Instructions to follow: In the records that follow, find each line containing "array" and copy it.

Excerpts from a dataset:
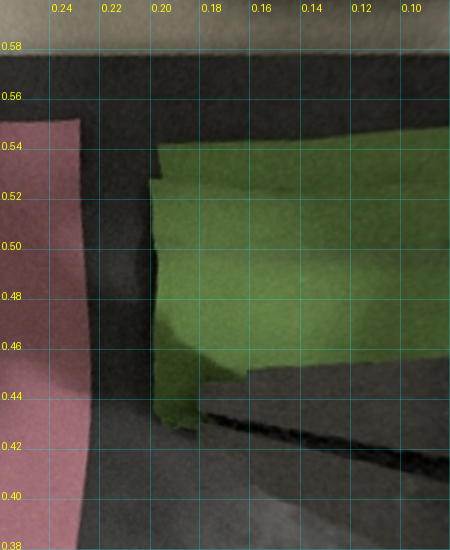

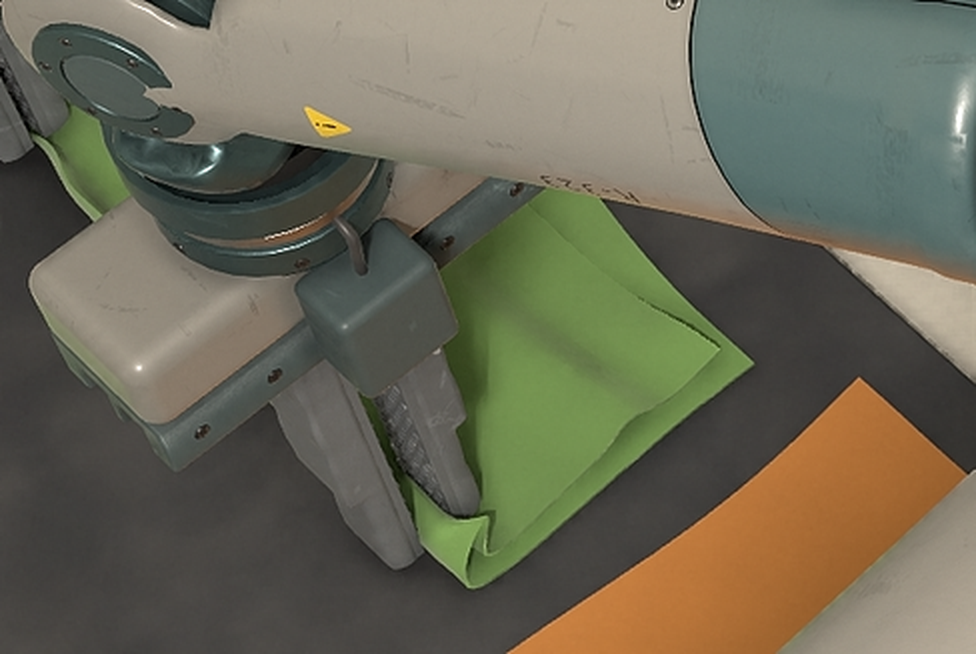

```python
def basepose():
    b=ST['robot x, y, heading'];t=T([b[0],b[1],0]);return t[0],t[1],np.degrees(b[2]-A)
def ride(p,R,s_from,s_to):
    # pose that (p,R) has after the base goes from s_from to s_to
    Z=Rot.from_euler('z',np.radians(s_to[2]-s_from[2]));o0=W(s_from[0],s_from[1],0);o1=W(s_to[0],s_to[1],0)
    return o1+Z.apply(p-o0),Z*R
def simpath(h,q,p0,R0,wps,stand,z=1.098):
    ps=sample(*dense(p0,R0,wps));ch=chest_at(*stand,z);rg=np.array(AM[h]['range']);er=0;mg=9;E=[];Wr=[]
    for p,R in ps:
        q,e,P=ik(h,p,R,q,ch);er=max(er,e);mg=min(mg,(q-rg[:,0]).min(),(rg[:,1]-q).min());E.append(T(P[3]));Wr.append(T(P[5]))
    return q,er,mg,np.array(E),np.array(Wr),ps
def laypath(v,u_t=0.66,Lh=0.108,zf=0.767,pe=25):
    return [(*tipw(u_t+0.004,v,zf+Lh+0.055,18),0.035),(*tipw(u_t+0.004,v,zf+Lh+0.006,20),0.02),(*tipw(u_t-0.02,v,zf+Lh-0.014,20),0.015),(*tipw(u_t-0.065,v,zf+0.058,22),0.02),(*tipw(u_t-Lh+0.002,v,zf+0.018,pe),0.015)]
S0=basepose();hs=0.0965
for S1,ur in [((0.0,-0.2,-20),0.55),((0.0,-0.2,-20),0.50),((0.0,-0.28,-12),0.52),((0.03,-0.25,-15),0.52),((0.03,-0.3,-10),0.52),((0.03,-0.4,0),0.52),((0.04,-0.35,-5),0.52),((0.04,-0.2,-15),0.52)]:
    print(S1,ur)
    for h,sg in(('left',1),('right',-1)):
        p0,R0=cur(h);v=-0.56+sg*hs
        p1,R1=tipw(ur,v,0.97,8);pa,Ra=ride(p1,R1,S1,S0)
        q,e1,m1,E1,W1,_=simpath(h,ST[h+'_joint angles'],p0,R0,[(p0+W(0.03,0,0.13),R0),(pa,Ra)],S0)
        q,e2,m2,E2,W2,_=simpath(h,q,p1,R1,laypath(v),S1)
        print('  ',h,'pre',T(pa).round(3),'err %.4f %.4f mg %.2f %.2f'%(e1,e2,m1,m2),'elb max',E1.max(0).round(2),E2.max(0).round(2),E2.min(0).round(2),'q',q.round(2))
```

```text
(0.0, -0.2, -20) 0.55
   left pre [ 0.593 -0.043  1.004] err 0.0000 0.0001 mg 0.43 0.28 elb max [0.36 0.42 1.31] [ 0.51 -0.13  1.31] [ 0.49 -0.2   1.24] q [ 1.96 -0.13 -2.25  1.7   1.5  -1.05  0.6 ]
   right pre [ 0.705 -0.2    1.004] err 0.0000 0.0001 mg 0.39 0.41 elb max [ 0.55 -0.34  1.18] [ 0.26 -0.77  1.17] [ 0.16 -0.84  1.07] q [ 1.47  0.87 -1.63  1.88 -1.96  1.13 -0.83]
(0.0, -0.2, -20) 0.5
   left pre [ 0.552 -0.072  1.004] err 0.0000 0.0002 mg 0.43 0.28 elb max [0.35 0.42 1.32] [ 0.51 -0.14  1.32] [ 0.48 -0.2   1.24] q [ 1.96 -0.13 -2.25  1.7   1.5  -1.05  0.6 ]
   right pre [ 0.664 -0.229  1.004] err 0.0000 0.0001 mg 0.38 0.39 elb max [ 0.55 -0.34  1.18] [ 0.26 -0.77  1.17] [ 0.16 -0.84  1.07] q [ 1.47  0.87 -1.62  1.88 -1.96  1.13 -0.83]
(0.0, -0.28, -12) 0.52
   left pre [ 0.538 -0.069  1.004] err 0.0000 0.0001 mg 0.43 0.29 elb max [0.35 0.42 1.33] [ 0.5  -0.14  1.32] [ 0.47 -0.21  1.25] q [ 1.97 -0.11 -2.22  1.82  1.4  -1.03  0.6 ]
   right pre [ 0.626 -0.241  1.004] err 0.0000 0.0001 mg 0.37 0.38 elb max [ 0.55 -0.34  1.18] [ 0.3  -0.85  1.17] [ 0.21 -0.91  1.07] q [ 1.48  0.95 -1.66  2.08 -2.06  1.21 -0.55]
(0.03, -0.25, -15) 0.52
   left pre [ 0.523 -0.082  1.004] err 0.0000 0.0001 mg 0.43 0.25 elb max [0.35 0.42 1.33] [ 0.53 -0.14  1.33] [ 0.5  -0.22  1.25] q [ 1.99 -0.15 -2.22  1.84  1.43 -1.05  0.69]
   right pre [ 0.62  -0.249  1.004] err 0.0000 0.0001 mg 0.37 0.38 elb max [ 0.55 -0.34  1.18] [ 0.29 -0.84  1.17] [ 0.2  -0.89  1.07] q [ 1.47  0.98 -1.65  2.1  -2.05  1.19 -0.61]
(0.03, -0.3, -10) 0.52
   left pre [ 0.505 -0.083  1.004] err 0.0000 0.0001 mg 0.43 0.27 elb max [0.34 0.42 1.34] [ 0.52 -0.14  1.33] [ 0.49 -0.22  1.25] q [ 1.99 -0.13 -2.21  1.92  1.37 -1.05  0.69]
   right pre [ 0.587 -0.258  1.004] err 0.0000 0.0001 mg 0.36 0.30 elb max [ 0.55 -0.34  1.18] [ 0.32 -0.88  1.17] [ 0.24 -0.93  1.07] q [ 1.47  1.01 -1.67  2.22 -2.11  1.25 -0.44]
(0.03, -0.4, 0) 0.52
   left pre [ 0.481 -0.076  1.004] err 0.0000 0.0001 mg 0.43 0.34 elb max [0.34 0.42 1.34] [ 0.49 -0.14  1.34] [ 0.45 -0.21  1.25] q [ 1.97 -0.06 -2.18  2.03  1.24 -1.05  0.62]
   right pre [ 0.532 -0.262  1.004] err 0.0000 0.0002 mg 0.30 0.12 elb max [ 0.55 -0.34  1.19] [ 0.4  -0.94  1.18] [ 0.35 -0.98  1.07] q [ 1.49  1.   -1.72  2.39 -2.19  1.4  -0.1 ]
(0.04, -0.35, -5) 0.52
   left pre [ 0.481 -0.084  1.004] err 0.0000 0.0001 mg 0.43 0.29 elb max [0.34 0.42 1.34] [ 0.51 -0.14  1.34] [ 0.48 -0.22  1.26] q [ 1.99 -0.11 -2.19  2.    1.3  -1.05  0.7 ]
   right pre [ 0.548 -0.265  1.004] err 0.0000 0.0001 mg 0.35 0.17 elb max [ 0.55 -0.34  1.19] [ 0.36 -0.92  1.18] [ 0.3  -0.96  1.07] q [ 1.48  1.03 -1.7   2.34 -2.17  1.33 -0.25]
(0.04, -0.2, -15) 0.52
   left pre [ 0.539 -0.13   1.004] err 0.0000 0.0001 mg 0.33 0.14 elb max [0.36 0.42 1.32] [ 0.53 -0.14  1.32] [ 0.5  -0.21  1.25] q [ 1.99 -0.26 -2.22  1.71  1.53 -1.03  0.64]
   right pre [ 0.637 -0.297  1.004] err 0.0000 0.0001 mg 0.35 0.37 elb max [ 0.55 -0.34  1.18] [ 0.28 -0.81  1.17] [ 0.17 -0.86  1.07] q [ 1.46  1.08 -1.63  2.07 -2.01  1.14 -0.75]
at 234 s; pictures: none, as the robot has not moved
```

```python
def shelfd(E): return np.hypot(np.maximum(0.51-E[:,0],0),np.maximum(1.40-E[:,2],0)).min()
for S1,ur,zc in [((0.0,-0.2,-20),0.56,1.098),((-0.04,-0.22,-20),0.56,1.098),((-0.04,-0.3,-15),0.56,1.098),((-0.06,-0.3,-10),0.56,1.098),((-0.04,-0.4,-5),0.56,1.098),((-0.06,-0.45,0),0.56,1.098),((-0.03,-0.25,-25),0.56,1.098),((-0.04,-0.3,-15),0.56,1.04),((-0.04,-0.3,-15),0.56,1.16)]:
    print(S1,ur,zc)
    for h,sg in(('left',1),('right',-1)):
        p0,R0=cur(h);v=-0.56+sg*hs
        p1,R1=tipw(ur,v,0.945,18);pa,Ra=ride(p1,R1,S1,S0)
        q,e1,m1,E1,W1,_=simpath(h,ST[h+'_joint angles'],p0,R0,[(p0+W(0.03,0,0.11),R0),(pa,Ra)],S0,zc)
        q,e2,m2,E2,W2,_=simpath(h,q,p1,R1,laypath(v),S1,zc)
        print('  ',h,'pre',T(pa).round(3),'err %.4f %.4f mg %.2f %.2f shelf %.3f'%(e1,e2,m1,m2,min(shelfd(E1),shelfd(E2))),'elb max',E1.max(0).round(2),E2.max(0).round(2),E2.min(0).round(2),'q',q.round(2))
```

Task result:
    ps=sample(*dense(p0,R0,wps));ch=chest_at(*stand,z);rg=np.array(AM[h]['range']);er=0;mg=9;E=[];Wr=[]
    return q,er,mg,np.array(E),np.array(Wr),ps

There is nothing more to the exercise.